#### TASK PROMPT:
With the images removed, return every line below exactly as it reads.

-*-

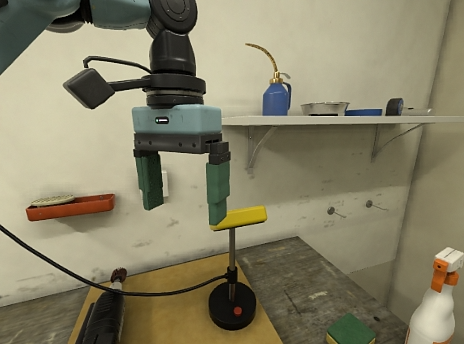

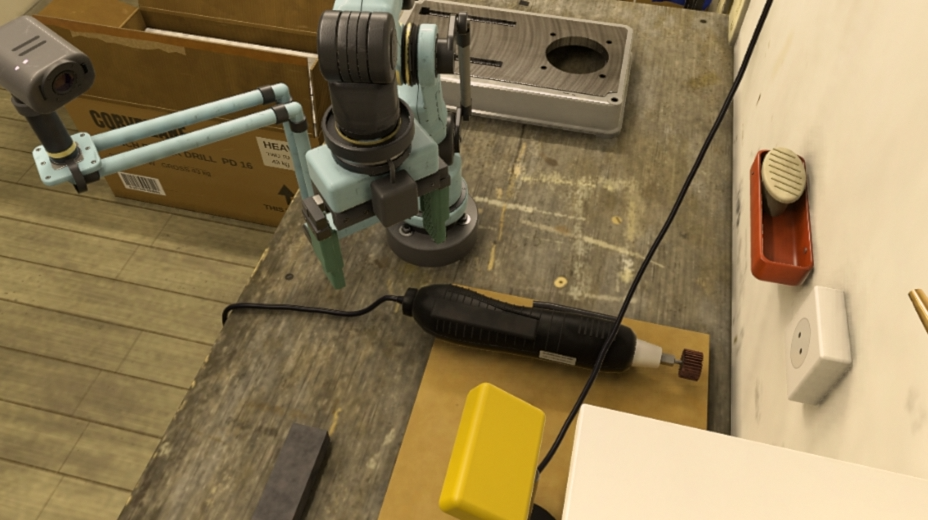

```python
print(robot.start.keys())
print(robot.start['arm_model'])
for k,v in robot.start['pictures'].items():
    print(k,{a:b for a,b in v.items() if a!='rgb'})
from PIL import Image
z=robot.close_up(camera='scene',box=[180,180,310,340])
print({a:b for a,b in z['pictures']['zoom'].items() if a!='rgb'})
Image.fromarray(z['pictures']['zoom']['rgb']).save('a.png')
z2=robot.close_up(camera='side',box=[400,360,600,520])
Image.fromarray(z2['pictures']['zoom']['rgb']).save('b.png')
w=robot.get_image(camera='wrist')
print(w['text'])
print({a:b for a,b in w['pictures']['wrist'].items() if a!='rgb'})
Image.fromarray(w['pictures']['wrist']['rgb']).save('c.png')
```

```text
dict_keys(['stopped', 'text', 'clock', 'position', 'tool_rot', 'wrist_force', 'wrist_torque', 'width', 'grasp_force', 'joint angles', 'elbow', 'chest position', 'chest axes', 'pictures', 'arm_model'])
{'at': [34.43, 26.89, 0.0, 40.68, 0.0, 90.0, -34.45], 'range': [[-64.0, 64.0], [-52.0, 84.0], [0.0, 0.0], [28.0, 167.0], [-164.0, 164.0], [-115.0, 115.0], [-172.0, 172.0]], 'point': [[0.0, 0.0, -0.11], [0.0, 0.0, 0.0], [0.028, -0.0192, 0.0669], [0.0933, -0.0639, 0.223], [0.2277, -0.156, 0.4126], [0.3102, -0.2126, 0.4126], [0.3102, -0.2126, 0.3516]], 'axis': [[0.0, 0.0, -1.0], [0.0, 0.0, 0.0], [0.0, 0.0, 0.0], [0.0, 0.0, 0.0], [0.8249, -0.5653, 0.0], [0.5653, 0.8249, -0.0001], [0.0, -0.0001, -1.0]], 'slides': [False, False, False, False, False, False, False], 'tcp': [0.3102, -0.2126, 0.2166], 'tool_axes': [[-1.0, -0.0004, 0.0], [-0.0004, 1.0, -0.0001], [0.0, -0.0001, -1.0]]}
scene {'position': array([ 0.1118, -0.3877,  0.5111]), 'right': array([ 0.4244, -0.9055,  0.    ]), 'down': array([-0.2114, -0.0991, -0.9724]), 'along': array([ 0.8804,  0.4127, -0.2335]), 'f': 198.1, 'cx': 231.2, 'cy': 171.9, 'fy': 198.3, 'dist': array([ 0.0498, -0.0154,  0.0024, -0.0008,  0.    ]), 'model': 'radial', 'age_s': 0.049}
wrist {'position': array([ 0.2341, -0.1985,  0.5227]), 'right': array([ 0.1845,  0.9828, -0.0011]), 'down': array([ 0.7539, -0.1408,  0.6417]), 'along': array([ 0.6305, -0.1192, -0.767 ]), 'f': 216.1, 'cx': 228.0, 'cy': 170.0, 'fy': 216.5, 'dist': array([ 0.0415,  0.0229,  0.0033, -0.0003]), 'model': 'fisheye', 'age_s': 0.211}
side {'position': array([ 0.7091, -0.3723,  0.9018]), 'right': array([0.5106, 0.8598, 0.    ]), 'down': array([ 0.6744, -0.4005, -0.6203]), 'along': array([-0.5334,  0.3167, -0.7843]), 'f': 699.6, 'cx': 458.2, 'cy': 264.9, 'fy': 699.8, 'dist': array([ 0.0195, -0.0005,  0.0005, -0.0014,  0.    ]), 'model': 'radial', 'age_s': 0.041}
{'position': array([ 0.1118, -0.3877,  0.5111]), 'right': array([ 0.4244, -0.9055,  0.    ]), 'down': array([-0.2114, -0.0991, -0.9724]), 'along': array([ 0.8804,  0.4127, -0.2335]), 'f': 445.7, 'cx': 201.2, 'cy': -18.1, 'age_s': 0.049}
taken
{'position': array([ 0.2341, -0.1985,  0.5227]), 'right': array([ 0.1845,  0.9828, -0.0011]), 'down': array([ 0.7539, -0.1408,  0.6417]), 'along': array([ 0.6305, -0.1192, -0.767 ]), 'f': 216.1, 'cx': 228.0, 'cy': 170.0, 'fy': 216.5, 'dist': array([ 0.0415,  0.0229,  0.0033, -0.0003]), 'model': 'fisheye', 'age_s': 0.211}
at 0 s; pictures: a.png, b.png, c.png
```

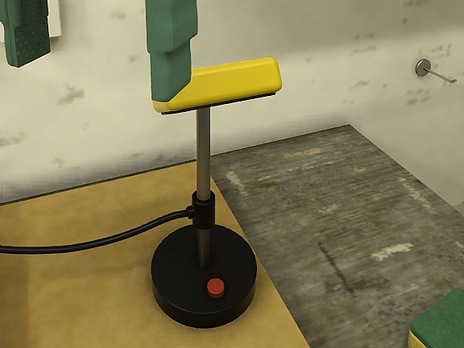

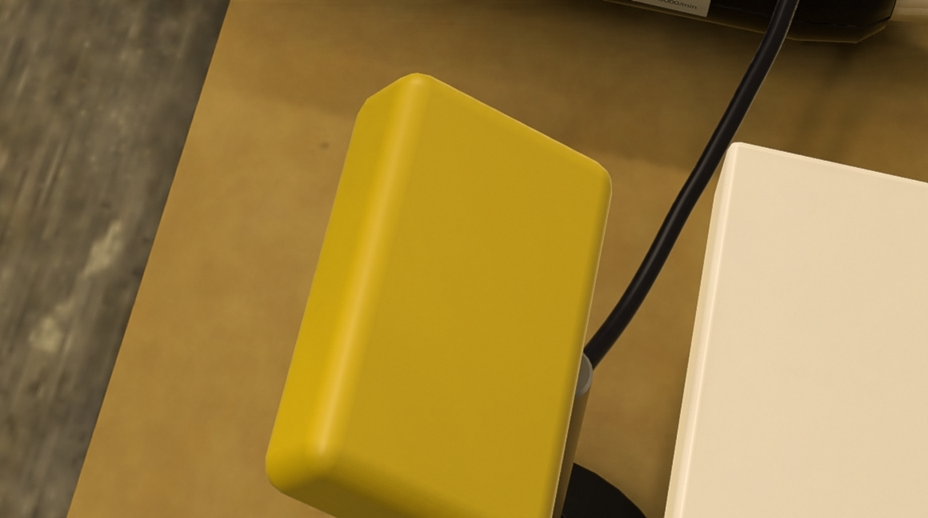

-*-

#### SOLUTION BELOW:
```python
print(robot.start.keys())
print(robot.start['arm_model'])
for k,v in robot.start['pictures'].items():
    print(k,{a:b for a,b in v.items() if a!='rgb'})
from PIL import Image
z=robot.close_up(camera='scene',box=[180,180,310,340])
print({a:b for a,b in z['pictures']['zoom'].items() if a!='rgb'})
Image.fromarray(z['pictures']['zoom']['rgb']).save('a.png')
z2=robot.close_up(camera='side',box=[400,360,600,520])
Image.fromarray(z2['pictures']['zoom']['rgb']).save('b.png')
w=robot.get_image(camera='wrist')
print(w['text'])
print({a:b for a,b in w['pictures']['wrist'].items() if a!='rgb'})
Image.fromarray(w['pictures']['wrist']['rgb']).save('c.png')
```

```text
dict_keys(['stopped', 'text', 'clock', 'position', 'tool_rot', 'wrist_force', 'wrist_torque', 'width', 'grasp_force', 'joint angles', 'elbow', 'chest position', 'chest axes', 'pictures', 'arm_model'])
{'at': [34.43, 26.89, 0.0, 40.68, 0.0, 90.0, -34.45], 'range': [[-64.0, 64.0], [-52.0, 84.0], [0.0, 0.0], [28.0, 167.0], [-164.0, 164.0], [-115.0, 115.0], [-172.0, 172.0]], 'point': [[0.0, 0.0, -0.11], [0.0, 0.0, 0.0], [0.028, -0.0192, 0.0669], [0.0933, -0.0639, 0.223], [0.2277, -0.156, 0.4126], [0.3102, -0.2126, 0.4126], [0.3102, -0.2126, 0.3516]], 'axis': [[0.0, 0.0, -1.0], [0.0, 0.0, 0.0], [0.0, 0.0, 0.0], [0.0, 0.0, 0.0], [0.8249, -0.5653, 0.0], [0.5653, 0.8249, -0.0001], [0.0, -0.0001, -1.0]], 'slides': [False, False, False, False, False, False, False], 'tcp': [0.3102, -0.2126, 0.2166], 'tool_axes': [[-1.0, -0.0004, 0.0], [-0.0004, 1.0, -0.0001], [0.0, -0.0001, -1.0]]}
scene {'position': array([ 0.1118, -0.3877,  0.5111]), 'right': array([ 0.4244, -0.9055,  0.    ]), 'down': array([-0.2114, -0.0991, -0.9724]), 'along': array([ 0.8804,  0.4127, -0.2335]), 'f': 198.1, 'cx': 231.2, 'cy': 171.9, 'fy': 198.3, 'dist': array([ 0.0498, -0.0154,  0.0024, -0.0008,  0.    ]), 'model': 'radial', 'age_s': 0.049}
wrist {'position': array([ 0.2341, -0.1985,  0.5227]), 'right': array([ 0.1845,  0.9828, -0.0011]), 'down': array([ 0.7539, -0.1408,  0.6417]), 'along': array([ 0.6305, -0.1192, -0.767 ]), 'f': 216.1, 'cx': 228.0, 'cy': 170.0, 'fy': 216.5, 'dist': array([ 0.0415,  0.0229,  0.0033, -0.0003]), 'model': 'fisheye', 'age_s': 0.211}
side {'position': array([ 0.7091, -0.3723,  0.9018]), 'right': array([0.5106, 0.8598, 0.    ]), 'down': array([ 0.6744, -0.4005, -0.6203]), 'along': array([-0.5334,  0.3167, -0.7843]), 'f': 699.6, 'cx': 458.2, 'cy': 264.9, 'fy': 699.8, 'dist': array([ 0.0195, -0.0005,  0.0005, -0.0014,  0.    ]), 'model': 'radial', 'age_s': 0.041}
{'position': array([ 0.1118, -0.3877,  0.5111]), 'right': array([ 0.4244, -0.9055,  0.    ]), 'down': array([-0.2114, -0.0991, -0.9724]), 'along': array([ 0.8804,  0.4127, -0.2335]), 'f': 445.7, 'cx': 201.2, 'cy': -18.1, 'age_s': 0.049}
taken
{'position': array([ 0.2341, -0.1985,  0.5227]), 'right': array([ 0.1845,  0.9828, -0.0011]), 'down': array([ 0.7539, -0.1408,  0.6417]), 'along': array([ 0.6305, -0.1192, -0.767 ]), 'f': 216.1, 'cx': 228.0, 'cy': 170.0, 'fy': 216.5, 'dist': array([ 0.0415,  0.0229,  0.0033, -0.0003]), 'model': 'fisheye', 'age_s': 0.211}
at 0 s; pictures: a.png, b.png, c.png
```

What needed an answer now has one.